Building your internship program subpage

Building Your Internship Program
Remember, interns are not just additional clerical staff. Interns should be considered an integral part of
the work force who are expected to learn and understand the nature of the business and projects they
are assigned. Provide meaningful work. If the interns are used purely for "busy work", neither party is
maximizing the situation. Make sure interns understand the "big picture" by providing broad exposure
to the organization, including staff meetings and informational interviews with key staff members. You
will be pleasantly surprised at the quality of work they can produce!
 Develop specific projects and assignments.
Whenever possible, delegate beginning-to-end projects. Let interns work as a member of the
team so they can learn how different departments interact within the organization. Plan a
challenging work experience and assign projects that relate to their studies. Routine office work
should not be the primary focus of the experience.

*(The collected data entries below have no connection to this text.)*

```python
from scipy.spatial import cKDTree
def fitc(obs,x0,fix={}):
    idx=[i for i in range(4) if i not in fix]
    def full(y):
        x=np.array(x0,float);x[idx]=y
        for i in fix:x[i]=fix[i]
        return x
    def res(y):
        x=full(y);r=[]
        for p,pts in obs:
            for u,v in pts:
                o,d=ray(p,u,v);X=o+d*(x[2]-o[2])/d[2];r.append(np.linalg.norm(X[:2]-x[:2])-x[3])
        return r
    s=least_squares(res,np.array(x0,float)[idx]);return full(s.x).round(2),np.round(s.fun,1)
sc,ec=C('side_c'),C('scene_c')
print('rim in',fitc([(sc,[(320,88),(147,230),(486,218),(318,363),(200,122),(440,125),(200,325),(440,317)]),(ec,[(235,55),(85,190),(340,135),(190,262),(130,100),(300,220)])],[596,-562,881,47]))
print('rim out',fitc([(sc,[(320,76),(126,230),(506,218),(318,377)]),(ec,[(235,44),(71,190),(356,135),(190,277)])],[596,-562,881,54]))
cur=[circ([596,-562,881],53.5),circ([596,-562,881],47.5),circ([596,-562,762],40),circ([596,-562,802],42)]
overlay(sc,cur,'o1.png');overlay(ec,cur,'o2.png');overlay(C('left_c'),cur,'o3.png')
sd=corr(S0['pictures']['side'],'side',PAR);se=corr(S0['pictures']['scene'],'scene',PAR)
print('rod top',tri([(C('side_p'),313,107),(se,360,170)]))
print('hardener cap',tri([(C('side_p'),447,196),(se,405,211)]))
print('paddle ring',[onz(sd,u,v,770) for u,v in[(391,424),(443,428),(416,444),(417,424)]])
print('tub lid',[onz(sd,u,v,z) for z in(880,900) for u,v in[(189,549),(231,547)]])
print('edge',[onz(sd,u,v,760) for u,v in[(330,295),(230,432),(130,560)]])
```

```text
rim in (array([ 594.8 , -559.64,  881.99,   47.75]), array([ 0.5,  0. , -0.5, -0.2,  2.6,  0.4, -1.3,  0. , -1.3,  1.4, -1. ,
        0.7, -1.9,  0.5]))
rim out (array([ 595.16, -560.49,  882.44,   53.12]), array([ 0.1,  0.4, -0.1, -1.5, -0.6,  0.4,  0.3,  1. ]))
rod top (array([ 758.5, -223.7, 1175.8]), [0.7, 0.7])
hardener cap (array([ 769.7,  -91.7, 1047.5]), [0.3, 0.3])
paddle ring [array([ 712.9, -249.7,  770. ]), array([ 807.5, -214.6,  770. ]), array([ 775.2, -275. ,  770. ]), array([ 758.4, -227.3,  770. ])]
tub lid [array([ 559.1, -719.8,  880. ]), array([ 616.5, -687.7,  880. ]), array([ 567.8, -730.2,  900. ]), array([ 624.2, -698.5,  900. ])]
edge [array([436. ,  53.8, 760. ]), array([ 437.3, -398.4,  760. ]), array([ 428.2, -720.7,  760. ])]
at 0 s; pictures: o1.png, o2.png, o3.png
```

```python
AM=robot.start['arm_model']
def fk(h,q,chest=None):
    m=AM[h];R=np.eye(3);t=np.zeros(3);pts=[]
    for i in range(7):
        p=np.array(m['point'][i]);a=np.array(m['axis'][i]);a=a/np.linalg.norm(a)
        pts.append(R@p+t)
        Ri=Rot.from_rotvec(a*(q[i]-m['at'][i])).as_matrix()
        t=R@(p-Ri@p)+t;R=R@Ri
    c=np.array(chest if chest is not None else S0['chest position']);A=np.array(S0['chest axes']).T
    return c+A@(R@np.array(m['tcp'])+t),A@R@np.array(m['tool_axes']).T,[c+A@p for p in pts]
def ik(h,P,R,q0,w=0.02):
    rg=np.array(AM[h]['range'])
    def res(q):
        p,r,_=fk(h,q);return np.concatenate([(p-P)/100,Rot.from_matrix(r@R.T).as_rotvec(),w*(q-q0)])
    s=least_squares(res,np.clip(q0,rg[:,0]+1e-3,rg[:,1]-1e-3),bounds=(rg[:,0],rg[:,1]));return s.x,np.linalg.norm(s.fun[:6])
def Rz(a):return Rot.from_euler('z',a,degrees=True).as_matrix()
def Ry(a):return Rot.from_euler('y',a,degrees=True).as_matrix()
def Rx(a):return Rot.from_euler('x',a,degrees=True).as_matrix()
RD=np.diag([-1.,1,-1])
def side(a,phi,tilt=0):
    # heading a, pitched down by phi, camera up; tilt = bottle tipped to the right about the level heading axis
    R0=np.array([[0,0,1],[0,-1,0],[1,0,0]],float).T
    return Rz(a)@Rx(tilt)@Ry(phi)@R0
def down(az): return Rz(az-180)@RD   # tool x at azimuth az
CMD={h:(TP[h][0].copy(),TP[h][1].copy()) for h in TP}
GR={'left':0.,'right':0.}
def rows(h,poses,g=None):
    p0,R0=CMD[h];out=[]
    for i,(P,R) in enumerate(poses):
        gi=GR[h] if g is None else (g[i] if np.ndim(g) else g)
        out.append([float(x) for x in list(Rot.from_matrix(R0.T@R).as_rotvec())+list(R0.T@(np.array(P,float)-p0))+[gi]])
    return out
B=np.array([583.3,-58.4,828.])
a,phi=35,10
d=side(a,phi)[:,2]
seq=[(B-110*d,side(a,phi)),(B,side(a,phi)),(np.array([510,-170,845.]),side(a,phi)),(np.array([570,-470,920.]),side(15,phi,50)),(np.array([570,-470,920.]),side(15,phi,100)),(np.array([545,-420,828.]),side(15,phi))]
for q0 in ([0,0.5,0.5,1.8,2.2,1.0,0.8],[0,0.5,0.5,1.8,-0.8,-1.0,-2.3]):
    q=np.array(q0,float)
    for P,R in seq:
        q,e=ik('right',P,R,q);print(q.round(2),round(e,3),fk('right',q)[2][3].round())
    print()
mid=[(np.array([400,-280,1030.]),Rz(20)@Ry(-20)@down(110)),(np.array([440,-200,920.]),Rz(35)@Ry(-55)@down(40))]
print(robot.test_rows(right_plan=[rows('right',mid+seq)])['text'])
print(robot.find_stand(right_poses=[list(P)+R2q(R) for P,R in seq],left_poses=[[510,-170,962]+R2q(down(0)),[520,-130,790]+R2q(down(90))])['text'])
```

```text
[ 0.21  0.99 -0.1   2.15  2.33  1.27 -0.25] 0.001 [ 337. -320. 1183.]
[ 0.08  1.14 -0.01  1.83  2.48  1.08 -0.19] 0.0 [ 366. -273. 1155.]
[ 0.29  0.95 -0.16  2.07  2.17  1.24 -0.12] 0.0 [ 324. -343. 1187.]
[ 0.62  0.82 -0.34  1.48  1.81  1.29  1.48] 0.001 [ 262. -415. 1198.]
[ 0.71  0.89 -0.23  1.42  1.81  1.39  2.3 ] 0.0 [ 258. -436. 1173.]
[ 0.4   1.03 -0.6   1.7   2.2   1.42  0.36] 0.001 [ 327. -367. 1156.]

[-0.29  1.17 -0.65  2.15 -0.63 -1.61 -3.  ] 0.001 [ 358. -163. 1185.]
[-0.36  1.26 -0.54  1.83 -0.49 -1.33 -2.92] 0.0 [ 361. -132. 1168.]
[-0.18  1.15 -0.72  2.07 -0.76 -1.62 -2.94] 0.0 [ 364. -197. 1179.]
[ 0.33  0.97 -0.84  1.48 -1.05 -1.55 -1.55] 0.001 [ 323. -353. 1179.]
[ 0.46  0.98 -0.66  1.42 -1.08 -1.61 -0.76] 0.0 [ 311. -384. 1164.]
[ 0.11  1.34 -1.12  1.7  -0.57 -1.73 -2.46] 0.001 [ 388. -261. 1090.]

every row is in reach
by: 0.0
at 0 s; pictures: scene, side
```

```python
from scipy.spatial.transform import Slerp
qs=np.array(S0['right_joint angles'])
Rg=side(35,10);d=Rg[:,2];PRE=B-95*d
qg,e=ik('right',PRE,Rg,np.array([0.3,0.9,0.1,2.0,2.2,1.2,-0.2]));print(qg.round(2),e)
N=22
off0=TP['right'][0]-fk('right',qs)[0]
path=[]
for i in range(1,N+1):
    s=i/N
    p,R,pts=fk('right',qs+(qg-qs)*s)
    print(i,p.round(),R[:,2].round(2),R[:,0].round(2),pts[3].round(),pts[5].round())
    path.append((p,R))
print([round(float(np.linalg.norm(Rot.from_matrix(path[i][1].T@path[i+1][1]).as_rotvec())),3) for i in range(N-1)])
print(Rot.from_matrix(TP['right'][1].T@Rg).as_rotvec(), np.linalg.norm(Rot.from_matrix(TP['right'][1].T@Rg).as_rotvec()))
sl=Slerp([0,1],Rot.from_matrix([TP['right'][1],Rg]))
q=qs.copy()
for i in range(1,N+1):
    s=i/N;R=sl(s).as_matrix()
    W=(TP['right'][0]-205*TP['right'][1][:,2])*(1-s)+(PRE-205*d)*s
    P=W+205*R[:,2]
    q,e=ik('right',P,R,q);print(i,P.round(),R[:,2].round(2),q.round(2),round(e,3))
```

Determine the particulars.
Map out the length and timing of the internship experience (i.e. summer, fall, or spring, and the
number of weeks), working hours (part-time or full-time), applicant selection criteria, and
Work with the supervising manager to create a job description.
Describe the organization and outline duties or projects associated with the internship. Develop
a detailed position description that outlines the student's expectations and assignments.
Select a direct supervisor for each intern.
This person should be responsible for assigning projects, working with the intern to provide onthe-job training, answering questions and offering regular performance reviews.
Appoint an Internship Coordinator as needed for recruitment and management purposes.
The task of screening applicants, working with the Career Planning and Development, and
administering the on-site activities of interns can become fairly time-consuming depending on
the size of your internship program.
Coordinate logistics prior to the intern's arrival.
Be sure to arrange for workspace, phone use, a mailbox, e-mail accounts, payroll forms, security
clearance, parking permits, and any other needs.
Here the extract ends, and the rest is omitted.